Auto mod课程笔记1、auto mod快捷键⑴s：放大Shift + s：缩小⑵x：沿着x轴旋转（顺时针）Shift + x ：沿着x轴旋转（逆时针）⑶y：沿着y轴旋转（顺时针）Shift +y ：沿着y轴旋转（逆时针）⑷z：沿着z轴旋转（顺时针）Shift +z ：沿着z轴旋转（逆时针）⑸w ：将原来的框架状的实体填充为完整实体，即“turn solids”⑹v ：顶视图，相当于“top view”⑺h ：帮助⑻p ：开始运行模型，相当于“continue”⑼d ：程序运行速度减慢Shift + d ：程序运行速度加快⑽g ：程序仿真运行结束，相当于“turn off animate”⑾ctrl + m :先选中相应的程序段，然后同时按ctrl + m，则可以将相应的程序段变为注释语句，主要用于修改、检查source file中的程序的错误。
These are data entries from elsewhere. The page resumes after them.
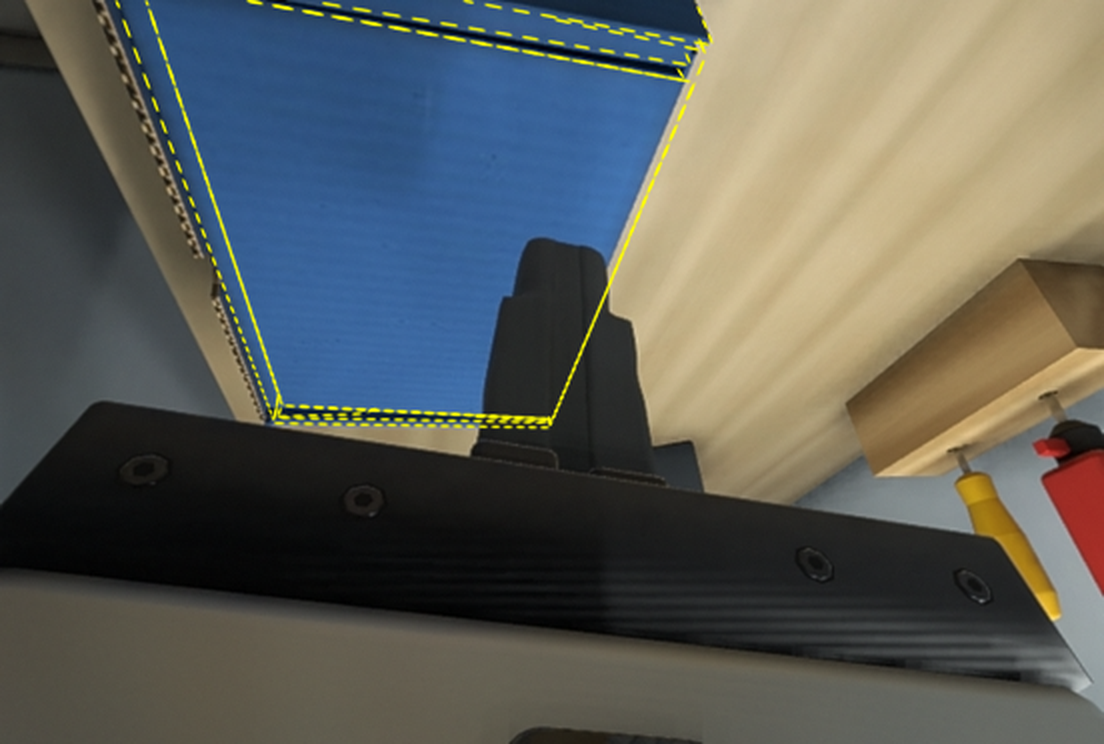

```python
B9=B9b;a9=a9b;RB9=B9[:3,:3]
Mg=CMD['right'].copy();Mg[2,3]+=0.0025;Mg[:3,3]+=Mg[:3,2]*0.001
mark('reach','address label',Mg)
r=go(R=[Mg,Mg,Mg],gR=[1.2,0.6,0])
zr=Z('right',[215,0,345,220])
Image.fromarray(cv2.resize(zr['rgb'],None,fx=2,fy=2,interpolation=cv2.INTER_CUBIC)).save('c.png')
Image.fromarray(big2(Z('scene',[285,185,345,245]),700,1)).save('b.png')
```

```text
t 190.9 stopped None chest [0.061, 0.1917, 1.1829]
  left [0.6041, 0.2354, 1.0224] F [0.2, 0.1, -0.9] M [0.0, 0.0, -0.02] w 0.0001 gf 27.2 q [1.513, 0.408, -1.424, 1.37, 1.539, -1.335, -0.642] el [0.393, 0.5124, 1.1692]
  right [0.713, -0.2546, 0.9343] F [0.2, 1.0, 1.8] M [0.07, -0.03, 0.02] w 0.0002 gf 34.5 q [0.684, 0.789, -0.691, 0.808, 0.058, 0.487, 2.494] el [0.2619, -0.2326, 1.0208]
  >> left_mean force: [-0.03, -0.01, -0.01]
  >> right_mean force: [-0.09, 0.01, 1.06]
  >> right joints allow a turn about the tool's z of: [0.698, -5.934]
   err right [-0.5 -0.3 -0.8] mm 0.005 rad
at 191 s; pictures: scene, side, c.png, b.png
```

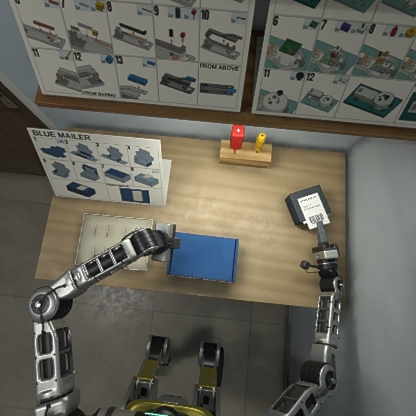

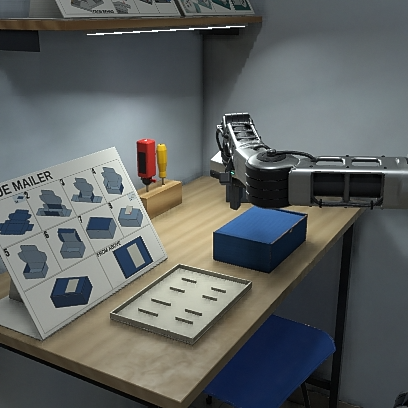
2、每个模型只有一个process（逻辑控制系统），但每个process含有多个子processes，即是编辑界面左边的命令框中通过点击process按钮建立的子processes3、load表示处于物流中的“物”，而processes这些子进程是针对load的4、load实体占据的空间称为“域territories”，没有load，则进程不会被执行。

5、auto mod 建模过程⑴打开auto mod程序⑵选择“file”中的“new”，建立新的仿真文件夹和仿真文件，切记文件和文件夹必须为英文字母，不能使用中文汉字等。

⑶点击编辑界面左边命令框中的“process”命令按钮，根据需要建立子进程⑷点击编辑界面左边命令框中的“load”命令按钮，根据需要建立进入本物流系统的物品，并通过点击弹出对话框中的“new creation”进行参数设置。

其中应：点击“first process”命令按钮，确定该物品所需要经历的第一个进程通过选择“distribution”，确定该物品的到达概率分布。